‘The End of the Tour’ is the best movie you’ll see this summer. | ★★★★ out of 4 stars
By Kyle Smith, New York Post Aug 29, 2015 | 5:26pm
Jason Segel (right) is author David Foster Wallace and Jesse Eisenberg plays a Rolling Stone reporter in “The End of the Tour.” [A24 Films]
"What’s the best conversation you’ve ever had? 'The End of the Tour' is a five-day bender of a talk — a film that illuminates like few others the singular pleasure of shared discovery of one another’s sensibility. In an unassuming way, it’s a glory.
"I didn’t expect to be blown away by a film about a writer I didn’t much like. I found the work of David Foster Wallace (played with depth and sincerity by Jason Segel) baggy and preening. Proving you’re brilliant isn’t the point of writing.

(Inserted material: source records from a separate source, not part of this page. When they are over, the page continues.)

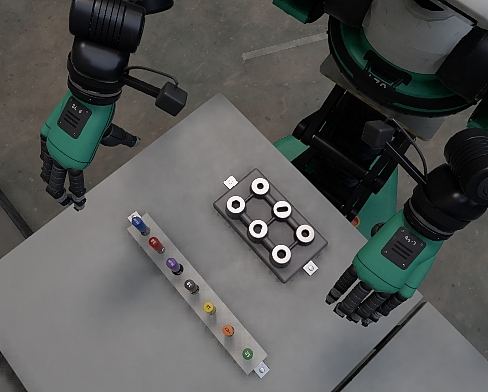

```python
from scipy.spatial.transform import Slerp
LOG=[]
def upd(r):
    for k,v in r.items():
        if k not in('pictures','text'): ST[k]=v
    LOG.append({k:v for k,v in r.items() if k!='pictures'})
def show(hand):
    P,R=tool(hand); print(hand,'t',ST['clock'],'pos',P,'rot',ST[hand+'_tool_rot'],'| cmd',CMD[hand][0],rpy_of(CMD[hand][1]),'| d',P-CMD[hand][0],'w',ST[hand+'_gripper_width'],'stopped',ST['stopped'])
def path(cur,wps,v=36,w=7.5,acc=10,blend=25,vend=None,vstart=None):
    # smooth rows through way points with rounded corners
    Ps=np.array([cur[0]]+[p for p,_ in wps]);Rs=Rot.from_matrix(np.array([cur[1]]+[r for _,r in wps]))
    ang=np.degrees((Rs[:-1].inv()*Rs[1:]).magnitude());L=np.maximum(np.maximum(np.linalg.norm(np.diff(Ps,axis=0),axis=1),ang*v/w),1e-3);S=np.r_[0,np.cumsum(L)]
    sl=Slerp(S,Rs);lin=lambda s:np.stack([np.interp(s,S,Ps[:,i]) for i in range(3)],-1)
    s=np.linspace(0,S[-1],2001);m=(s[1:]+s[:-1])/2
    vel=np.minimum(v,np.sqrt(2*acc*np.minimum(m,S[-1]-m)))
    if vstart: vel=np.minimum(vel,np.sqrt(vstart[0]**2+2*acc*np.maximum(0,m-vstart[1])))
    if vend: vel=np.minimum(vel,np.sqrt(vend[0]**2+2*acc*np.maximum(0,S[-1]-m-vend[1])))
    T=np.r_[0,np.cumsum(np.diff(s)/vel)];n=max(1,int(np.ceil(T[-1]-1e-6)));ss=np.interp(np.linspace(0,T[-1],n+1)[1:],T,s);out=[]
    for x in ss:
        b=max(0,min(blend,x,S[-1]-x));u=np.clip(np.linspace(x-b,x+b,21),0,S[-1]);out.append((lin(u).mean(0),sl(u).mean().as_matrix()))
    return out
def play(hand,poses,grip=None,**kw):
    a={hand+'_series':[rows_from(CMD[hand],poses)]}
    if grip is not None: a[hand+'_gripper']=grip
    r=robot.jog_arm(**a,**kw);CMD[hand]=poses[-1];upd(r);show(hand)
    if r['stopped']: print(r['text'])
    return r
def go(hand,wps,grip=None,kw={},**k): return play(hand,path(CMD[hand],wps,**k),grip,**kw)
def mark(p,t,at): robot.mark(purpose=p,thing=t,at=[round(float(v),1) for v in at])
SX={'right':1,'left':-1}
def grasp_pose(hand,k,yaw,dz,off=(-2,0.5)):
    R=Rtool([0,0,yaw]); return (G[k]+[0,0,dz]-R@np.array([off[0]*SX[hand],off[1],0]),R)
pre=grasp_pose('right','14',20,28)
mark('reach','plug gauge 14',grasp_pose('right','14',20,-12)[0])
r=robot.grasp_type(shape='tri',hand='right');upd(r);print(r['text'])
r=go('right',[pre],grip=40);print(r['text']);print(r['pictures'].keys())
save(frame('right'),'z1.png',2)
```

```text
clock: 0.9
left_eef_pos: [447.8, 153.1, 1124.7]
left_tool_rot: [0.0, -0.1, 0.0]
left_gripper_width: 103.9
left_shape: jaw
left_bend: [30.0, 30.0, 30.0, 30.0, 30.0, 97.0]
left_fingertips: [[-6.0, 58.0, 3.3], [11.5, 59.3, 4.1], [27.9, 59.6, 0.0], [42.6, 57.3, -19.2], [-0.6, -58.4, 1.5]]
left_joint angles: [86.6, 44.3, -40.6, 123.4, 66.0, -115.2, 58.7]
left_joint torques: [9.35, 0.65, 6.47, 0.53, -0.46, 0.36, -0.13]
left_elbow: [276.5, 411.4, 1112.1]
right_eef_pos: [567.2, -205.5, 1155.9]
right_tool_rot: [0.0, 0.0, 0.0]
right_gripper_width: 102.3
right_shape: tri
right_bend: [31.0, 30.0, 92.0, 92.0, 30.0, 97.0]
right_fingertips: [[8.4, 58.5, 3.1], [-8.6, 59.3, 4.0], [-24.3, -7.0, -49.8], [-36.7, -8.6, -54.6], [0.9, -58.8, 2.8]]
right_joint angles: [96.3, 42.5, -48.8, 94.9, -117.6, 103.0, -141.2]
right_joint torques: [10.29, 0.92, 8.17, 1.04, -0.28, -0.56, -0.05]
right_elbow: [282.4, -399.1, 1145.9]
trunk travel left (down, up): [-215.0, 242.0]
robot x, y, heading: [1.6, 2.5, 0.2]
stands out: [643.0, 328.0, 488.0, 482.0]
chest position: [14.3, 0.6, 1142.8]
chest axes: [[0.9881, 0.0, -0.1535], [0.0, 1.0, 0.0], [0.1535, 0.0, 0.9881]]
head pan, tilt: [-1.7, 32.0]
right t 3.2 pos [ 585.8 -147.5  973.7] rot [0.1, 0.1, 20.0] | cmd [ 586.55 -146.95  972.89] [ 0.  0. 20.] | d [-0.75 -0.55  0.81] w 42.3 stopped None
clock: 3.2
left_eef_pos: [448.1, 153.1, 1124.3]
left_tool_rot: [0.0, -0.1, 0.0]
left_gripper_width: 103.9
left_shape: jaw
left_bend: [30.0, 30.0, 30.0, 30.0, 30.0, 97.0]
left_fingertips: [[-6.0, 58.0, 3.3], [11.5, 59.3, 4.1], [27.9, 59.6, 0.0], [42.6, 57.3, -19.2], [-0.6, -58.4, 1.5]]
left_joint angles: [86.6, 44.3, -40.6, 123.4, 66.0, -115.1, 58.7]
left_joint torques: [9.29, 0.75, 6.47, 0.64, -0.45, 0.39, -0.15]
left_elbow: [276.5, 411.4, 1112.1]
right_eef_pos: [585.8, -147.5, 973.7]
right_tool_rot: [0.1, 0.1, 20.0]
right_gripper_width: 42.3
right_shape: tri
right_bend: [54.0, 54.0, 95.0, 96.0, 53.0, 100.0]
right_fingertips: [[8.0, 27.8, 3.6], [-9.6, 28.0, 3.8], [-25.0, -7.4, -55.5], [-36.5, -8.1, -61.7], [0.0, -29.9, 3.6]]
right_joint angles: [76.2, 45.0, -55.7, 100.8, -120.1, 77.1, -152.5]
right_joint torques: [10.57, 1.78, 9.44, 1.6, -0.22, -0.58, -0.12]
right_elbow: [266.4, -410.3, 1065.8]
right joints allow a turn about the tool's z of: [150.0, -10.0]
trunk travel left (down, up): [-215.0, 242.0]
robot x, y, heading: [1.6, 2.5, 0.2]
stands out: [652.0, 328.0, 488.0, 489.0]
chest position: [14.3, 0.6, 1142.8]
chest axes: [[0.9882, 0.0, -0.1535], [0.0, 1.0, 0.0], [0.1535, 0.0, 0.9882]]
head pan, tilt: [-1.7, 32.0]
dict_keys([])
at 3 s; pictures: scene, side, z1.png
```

"Yet Segel’s Wallace, accompanied on a Midwest book tour by Rolling Stone writer David Lipsky (Jesse Eisenberg), is fascinating. Self-questioning and without pretense, 'Dave' is as earthy as his (unfeigned) love of dumb blockbusters and junk food. His primary struggle is not with his art, but simply, like most of us, to be a good human being. His power to feel is too acute though, and the film is a doleful flashback from the news that he took his own life in 2008, 12 years after the interview depicted in the film.
"Without pressing that point too firmly, the multifaceted but grounded script for 'The End of the Tour,' by the Pulitzer Prize-winning dramatist Donald Margulies, provides an attractively complicated portrait of Wallace: He’s a shy exhibitionist, he’s empty and aburst. He says he enjoys having dogs rather than a girlfriend around because of his fear of hurting someone’s feelings. He says his most damaging addiction is to television. He fears dating because, notes the author of the 1,079-page novel Infinite Jest, 'I wouldn’t know what to say.' He offers that one way he has gotten smarter is to realize he isn’t necessarily smarter than others.
"Wallace was spectacularly not, as he claimed to be, 'a regular guy,' and yet he wasn’t so unusual that 'The End of the Tour' is merely a celebrity profile: Margulies, and director James Ponsoldt, have fashioned a film that’s a hive of ideas. Shorn of the artifice of his books, Wallace’s thinking was soulful, compassionate, generous.
“'The End of the Tour' is darkened by and even defined by suicide — if Wallace were still alive, it wouldn’t even have been made — but in its respect for the way we bond together by sharing our thoughts, it is sweetly, excitingly alive. See it with your best friend."